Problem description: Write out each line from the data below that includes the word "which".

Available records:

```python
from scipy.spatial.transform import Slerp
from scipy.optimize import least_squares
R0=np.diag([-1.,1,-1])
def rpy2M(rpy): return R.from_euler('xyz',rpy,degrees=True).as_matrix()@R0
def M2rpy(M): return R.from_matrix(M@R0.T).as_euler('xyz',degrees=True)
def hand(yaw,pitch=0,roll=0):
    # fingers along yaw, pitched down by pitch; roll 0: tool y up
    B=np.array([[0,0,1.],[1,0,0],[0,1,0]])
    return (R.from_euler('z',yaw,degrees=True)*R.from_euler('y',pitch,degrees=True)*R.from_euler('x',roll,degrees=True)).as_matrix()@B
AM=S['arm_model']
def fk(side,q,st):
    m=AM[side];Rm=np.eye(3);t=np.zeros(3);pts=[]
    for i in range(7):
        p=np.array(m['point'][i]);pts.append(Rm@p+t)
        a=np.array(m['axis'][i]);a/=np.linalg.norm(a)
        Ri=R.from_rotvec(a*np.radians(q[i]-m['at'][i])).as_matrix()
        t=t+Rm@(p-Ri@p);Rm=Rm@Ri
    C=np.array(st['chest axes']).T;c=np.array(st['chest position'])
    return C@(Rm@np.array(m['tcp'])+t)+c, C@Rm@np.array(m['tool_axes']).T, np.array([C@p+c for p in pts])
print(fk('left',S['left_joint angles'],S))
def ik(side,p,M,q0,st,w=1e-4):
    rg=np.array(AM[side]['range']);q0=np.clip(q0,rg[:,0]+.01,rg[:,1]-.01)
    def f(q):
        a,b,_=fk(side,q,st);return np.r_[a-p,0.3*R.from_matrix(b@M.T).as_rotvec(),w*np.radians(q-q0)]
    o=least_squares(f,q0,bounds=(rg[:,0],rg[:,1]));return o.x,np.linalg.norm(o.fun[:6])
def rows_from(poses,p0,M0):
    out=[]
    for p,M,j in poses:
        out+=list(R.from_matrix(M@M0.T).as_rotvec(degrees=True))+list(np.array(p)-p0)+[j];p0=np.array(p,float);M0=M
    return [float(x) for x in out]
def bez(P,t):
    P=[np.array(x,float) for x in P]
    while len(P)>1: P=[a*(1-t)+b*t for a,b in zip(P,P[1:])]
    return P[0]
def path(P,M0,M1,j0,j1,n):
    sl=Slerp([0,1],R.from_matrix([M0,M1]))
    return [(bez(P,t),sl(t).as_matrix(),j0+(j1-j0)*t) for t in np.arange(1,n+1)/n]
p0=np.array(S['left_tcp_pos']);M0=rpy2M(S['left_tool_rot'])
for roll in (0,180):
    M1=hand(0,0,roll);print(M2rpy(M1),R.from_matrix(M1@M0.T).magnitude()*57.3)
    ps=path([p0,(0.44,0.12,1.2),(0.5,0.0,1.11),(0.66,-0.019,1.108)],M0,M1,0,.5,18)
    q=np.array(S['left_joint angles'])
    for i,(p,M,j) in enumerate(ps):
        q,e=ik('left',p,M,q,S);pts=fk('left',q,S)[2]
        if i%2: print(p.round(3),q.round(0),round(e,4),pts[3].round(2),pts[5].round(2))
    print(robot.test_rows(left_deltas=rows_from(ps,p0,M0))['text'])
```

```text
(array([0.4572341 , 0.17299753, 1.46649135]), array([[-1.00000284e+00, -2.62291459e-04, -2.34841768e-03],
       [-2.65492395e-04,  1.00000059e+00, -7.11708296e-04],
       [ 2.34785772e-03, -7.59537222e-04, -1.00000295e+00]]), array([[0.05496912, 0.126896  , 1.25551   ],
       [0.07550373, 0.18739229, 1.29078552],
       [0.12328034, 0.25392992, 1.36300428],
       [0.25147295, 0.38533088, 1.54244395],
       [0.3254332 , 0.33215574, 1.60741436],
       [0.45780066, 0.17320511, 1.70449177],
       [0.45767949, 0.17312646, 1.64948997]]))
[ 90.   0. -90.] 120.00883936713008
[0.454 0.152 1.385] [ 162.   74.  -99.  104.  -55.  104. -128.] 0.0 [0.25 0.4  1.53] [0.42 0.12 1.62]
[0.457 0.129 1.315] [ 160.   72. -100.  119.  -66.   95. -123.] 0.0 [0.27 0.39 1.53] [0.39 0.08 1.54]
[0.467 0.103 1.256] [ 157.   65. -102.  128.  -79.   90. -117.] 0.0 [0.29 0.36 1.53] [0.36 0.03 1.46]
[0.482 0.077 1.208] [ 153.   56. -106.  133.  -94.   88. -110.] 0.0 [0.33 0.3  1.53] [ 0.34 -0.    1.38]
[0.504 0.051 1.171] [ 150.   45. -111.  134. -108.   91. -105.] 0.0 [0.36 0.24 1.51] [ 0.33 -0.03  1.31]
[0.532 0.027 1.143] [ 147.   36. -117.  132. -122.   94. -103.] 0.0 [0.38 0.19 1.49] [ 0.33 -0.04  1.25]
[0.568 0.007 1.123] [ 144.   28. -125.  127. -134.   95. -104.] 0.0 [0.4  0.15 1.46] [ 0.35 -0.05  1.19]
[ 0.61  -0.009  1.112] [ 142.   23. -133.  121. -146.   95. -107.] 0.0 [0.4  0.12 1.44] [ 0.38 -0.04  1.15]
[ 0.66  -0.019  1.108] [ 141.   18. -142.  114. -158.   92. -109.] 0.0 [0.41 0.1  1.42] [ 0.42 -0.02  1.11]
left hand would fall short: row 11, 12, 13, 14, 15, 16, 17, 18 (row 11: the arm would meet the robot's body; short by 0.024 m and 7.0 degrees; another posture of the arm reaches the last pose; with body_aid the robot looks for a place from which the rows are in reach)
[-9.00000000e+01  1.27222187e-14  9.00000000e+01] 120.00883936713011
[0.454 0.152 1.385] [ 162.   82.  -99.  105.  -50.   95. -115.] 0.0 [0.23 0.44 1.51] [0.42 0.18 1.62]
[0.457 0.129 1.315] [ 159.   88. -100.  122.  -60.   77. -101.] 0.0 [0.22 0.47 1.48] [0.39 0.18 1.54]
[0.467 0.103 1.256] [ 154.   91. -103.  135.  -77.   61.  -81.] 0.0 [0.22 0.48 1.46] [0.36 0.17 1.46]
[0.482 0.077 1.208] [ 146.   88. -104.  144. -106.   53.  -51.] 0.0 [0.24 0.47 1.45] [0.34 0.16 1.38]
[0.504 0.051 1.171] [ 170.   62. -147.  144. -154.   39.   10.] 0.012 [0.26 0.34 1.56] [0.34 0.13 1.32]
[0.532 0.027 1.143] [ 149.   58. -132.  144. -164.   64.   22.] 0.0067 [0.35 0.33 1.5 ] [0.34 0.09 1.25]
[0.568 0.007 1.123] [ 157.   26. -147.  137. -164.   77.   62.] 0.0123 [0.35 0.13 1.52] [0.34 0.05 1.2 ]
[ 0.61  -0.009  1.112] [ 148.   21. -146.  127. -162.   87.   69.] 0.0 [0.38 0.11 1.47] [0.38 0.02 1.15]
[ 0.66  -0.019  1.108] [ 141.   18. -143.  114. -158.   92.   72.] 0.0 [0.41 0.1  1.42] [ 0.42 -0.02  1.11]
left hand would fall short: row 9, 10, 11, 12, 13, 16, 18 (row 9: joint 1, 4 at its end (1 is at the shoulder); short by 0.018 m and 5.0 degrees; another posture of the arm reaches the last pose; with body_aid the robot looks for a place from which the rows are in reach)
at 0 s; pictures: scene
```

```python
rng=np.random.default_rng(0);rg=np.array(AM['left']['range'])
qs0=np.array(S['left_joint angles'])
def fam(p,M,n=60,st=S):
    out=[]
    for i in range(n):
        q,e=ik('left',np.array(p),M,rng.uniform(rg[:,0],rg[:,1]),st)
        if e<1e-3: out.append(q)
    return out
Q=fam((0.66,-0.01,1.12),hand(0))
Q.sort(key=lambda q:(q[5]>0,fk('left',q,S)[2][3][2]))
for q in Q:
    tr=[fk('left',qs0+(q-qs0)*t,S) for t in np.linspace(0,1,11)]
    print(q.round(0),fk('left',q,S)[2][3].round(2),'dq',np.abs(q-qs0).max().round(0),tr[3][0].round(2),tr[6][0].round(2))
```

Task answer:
left hand would fall short: row 11, 12, 13, 14, 15, 16, 17, 18 (row 11: the arm would meet the robot's body; short by 0.024 m and 7.0 degrees; another posture of the arm reaches the last pose; with body_aid the robot looks for a place from which the rows are in reach)
left hand would fall short: row 9, 10, 11, 12, 13, 16, 18 (row 9: joint 1, 4 at its end (1 is at the shoulder); short by 0.018 m and 5.0 degrees; another posture of the arm reaches the last pose; with body_aid the robot looks for a place from which the rows are in reach)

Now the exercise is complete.